Parte 3 | De volta ao Brasil: os Serviços Residenciais Terapêuticos e a luta antimanicomial
De volta ao Brasil, estamos na cidade de São Paulo, nas duas primeiras décadas dos anos dois mil. Após a visita de Basaglia muito se conquistou: o Colônia de Barbacena, após uma série de denúncias, foi fechado e transformado em um museu; uma lei federal foi assinada[5], redirecionando o modelo assistencial em saúde mental e garantindo o direito das pessoas portadoras de transtornos mentais; e uma série de dispositivos substitutivos foi criada, para colocar em prática aquilo que passou a ser previsto em lei[6]. Com a progressiva diminuição de leitos em hospitais psiquiátricos, alternativas precisaram ser criadas para garantir o direito à moradia daqueles que, por anos, foram excluídos da sociedade ao permanecerem presos nos manicômios. Assim foram criados os Serviços Residenciais Terapêuticos: imóveis residenciais de três ou quatro quartos, localizados em diferentes bairros do município, nos quais foram alocados oito moradores de hospitais psiquiátricos. Algumas casas são exclusivamente masculinas ou femininas, e outras são mistas. Nelas trabalham equipes composta por um coordenador, que possui formação superior, e sete ou oito acompanhantes comunitários, que possuem formação fundamental, e revezam-se vinte quatro horas por dia na casa. Como na experiência francesa de La Borde, a proposta é de que a gestão seja compartilhada. Assembleias são realizadas entre moradores e trabalhadores, no esforço de que as decisões sejam tomadas conjuntamente. As tarefas são divididas e quase todos auxiliam no cuidado da casa — da compra do pão para o café da manhã até a lavagem da louça após o chá com bolachas antes de dormir. Do horror dos campos de concentração a um imóvel localizado numa região de classe média, muito se caminhou desde a partida de Basaglia.
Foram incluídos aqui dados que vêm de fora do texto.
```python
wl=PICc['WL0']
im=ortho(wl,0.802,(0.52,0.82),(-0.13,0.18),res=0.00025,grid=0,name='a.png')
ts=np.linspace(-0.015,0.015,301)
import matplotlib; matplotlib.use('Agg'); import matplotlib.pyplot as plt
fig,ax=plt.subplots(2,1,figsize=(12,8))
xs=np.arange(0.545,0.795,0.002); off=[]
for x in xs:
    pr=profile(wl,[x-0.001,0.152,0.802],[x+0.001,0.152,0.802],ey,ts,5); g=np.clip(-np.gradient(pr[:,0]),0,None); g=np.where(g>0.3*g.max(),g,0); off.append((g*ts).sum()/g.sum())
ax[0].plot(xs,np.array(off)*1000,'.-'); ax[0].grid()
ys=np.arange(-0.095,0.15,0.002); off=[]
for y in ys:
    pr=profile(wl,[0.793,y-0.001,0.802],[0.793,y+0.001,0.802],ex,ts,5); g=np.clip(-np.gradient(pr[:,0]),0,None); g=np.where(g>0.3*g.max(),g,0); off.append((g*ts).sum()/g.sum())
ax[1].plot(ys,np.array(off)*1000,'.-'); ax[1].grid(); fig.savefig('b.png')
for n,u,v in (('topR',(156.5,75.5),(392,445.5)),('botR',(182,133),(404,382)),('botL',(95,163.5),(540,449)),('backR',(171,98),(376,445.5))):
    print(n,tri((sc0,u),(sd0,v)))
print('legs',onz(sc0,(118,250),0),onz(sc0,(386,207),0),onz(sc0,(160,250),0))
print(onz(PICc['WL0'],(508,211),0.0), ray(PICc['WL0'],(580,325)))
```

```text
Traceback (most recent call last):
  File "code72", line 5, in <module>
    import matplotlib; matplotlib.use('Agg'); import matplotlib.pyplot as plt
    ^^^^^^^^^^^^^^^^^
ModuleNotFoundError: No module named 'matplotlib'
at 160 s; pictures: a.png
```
Os avanços conquistados são inegáveis. Não há dúvida de que a mudança de endereço causa impacto em diversos âmbitos da vida de uma pessoa, justamente por ser, além de uma mudança de localidade física, um ato que traz consigo uma série de outros rearranjos simbólicos. Não é incomum, inclusive, que casos tidos pela psiquiatria organicista como crônicos e refratários a qualquer tipo de tratamento apresentem uma significativa melhora após a troca de CEP. Há pessoas que chegaram às residências sem falar, evitando contato visual, rastejando pelos cantos da casa e dormindo debaixo da cama. Sinais que um psiquiatra qualquer poderia ler como indicativos da doença-mental-geneticamente-herdada também podem ser lidos como indicativos das formas de vida que um manicômio é capaz de produzir. O que se viu foi que muitas dessas pessoas voltaram a se comunicar, deixando de evitar o contato com o outro; passaram a ocupar a casa como um morador da mesma, e não como um prisioneiro que precisa esconder-se de tudo e de todos; e recobraram a postura ereta. Em alguns casos, tais avanços estenderam-se para além dos muros das casas, chegando a fronteiras mais distantes: nos armazéns e padarias do bairro, nas conversas com a vizinhança, no reencontro com familiares, nos passeios pela cidade e em viagens ao litoral ou interior.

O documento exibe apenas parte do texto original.